In 1972, Dr. Walter Mischel performed an experiment in which he presented kids with a marshmallow sitting on a table. The kids were told that if they can wait until some later time, they would receive a second marshmallow for their patience. Of course, there were kids that could hold out for the extra marshmallow and others that ate it right away. The kids with the ability to wait were said to have higher “impulse control.” Delayed gratification studies had been performed previously, but this was one of the first to follow up on the subjects over subsequent years. Over the years, they tested how kids with higher or lower impulse control performed in life (follow up study with results, Shoda and Mishcel, 1990). The results were convincing, people that displayed impulse control at an early age had higher coping and cognitive competence, higher aptitude scores, and general self-control later in life. A number of similar studies were launched that showed a causal effect between low impulse control and obesity, drug addiction, and criminal activity (The New Yorker article, DON’T!). Needless to say, the implications of the Marshmallow Experiment are powerful.
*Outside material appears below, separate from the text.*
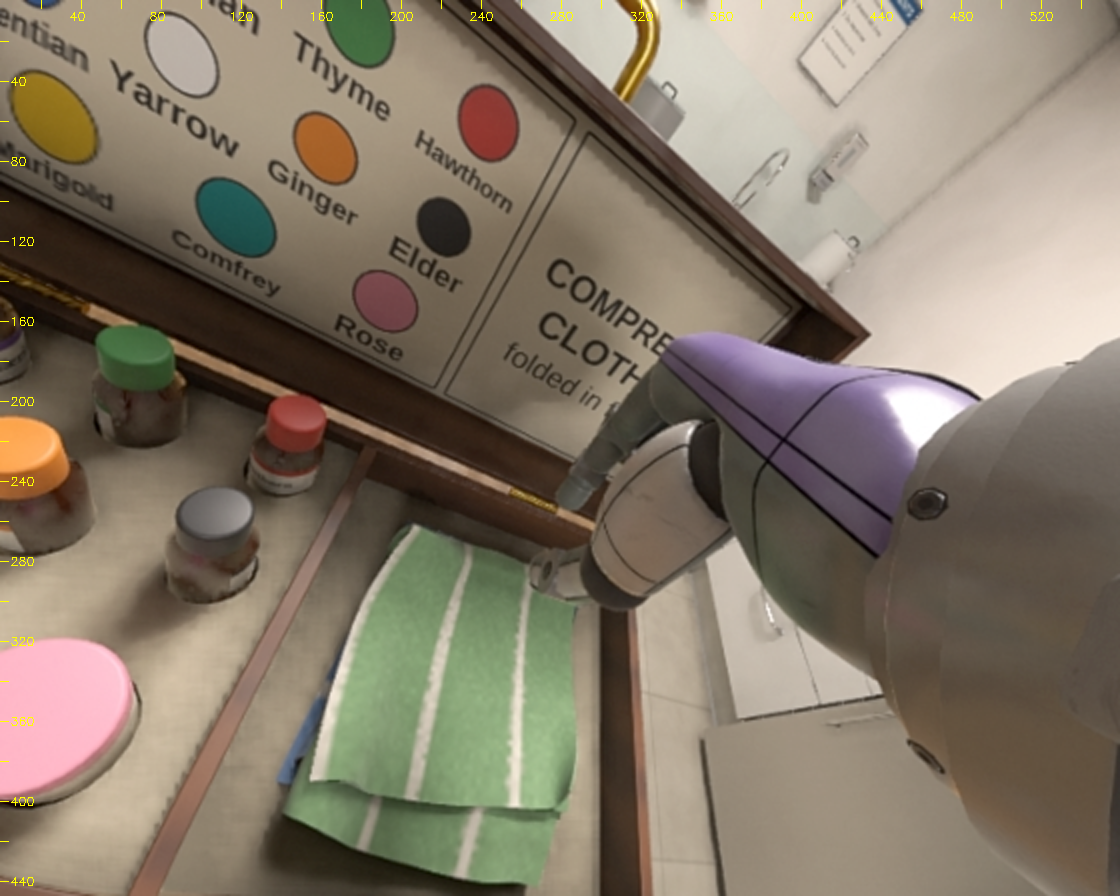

Now what does this mean for investors? We can assume that most investors have reasonable impulse control or they would have never made into or through college (personally, my impulse control went on sabbatical a few times during college). But there are still situations where the Id has to be tamed and the elephant kept in check. So what is an investor’s marshmallow moment? How about when an investment’s value increases beyond our expectations and our emotion tells us that “this thing has legs.” Our impulse is to scoop that marshmallow up and enjoy the ride as our investment trades even higher. The more difficult decision is to sell because the asset has met expectations. How about putting an idea, that a buddy told us about, in the portfolio before we do our full due diligence? How about holding onto that 40 basis point position, even though we know it has very little impact on portfolio performance and is a distraction from other research efforts?
Impulses and delayed gratification come in various forms. When it comes to fatty foods and narcotics, we may be rock solid, but when it comes to financial decisions, make sure you aren’t scooping up one marshmallow today at the expense of two tomorrow.